The figure is a block process diagram of one embodiment of the present invention.

Claims (1)

[Claims] 1. A method of extracting coal at high temperature using a liquid solvent, the extraction temperature being within the range of 400 to 500°C, the solvent having a boiling point of at least 270°C, and containing three-ring molecules. or a mixture of a substantially aromatic polycyclic hydrocarbon containing a four-ring molecule or both thereof and a substantially naphthenic polycyclic high-boiling hydrocarbon in an amount of at least 25% by weight of said aromatic component.
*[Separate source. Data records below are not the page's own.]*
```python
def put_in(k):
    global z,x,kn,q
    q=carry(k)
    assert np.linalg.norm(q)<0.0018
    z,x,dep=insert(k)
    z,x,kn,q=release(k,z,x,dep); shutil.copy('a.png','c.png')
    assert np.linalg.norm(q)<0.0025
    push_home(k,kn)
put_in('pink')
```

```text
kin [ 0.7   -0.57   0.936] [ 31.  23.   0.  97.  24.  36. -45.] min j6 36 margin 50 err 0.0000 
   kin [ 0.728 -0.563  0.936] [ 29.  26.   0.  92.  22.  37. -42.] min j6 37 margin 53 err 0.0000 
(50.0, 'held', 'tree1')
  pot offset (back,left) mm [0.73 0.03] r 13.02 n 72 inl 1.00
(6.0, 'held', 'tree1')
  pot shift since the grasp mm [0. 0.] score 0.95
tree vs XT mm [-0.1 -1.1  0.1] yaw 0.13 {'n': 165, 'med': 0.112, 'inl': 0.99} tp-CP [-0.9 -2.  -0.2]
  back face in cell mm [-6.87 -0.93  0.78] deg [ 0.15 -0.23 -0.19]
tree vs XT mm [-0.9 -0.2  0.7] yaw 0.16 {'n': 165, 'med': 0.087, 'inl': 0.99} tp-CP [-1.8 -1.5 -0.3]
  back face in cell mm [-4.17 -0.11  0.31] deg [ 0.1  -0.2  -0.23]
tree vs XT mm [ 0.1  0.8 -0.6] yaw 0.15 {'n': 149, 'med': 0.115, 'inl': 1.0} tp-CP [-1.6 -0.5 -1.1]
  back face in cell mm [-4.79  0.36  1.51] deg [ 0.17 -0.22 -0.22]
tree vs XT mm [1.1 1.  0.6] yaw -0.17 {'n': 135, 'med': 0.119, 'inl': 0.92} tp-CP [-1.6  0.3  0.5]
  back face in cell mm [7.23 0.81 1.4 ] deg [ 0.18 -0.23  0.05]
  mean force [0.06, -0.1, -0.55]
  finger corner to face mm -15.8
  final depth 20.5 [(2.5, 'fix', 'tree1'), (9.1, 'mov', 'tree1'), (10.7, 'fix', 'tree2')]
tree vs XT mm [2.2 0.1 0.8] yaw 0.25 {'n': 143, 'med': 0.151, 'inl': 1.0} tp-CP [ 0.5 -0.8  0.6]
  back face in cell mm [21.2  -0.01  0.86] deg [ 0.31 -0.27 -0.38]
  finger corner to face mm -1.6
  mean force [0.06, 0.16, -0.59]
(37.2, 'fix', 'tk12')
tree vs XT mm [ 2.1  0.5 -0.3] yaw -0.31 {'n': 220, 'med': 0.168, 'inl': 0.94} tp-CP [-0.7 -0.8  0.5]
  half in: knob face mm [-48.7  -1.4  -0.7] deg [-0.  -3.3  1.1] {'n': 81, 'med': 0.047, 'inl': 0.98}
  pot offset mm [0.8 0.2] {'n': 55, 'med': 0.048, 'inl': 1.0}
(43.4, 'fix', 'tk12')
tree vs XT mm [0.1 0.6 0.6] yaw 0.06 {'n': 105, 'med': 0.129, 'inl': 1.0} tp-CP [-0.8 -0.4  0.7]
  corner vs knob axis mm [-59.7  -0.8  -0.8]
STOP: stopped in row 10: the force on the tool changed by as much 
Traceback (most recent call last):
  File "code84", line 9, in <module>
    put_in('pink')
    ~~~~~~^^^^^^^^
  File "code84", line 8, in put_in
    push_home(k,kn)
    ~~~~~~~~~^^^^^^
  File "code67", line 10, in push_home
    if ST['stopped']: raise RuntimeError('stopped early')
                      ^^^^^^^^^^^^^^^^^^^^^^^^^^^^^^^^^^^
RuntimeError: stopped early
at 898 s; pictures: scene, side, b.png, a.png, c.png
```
How to do it. 2. Naphthenic hydrocarbons mainly consist of 2-ring molecules, 3-ring molecules, or both, and
2. A process according to claim 1, having a distillation temperature in the range of -300<0>C. 3 Coal is extracted at a temperature of 400°C to 500°C in the absence of added hydrogen, and the extract contains 3-ring molecules, 4-ring molecules, or both molecules, and
Substantially polycyclic aromatic oils boiling at temperatures ranging from 270°C to 360°C are distilled off and a portion of the remaining extract, which is substantially free of solids, is hydrocracked to remove substantially all of the major proportions. Consists of upper naphthenic polycyclic hydrocarbons
An oil with a boiling point in the range of 180-300° C. is removed from the hydrogenation and hydrocracked product and at least a portion of said naphthenic oil is mixed with at least a portion of said aromatic oil to produce at least 25% of said aromatic oil. 2. The method of claim 1, wherein a recycle solvent mixture is produced that contains % naphthenic oil by weight. 4 Weight ratio of aromatic oil:naphthenic oil is 1:0.25
4. A method according to any one of claims 1 to 3 in the range of .about.1:5. 5 The weight ratio of aromatic oil:naphthenic oil is 1:0.5
5. A method according to any one of claims 1 to 4 in the range ˜1:1. 6. The method according to any one of claims 1 to 5, wherein the extraction is carried out at a temperature of 430°C to 450°C.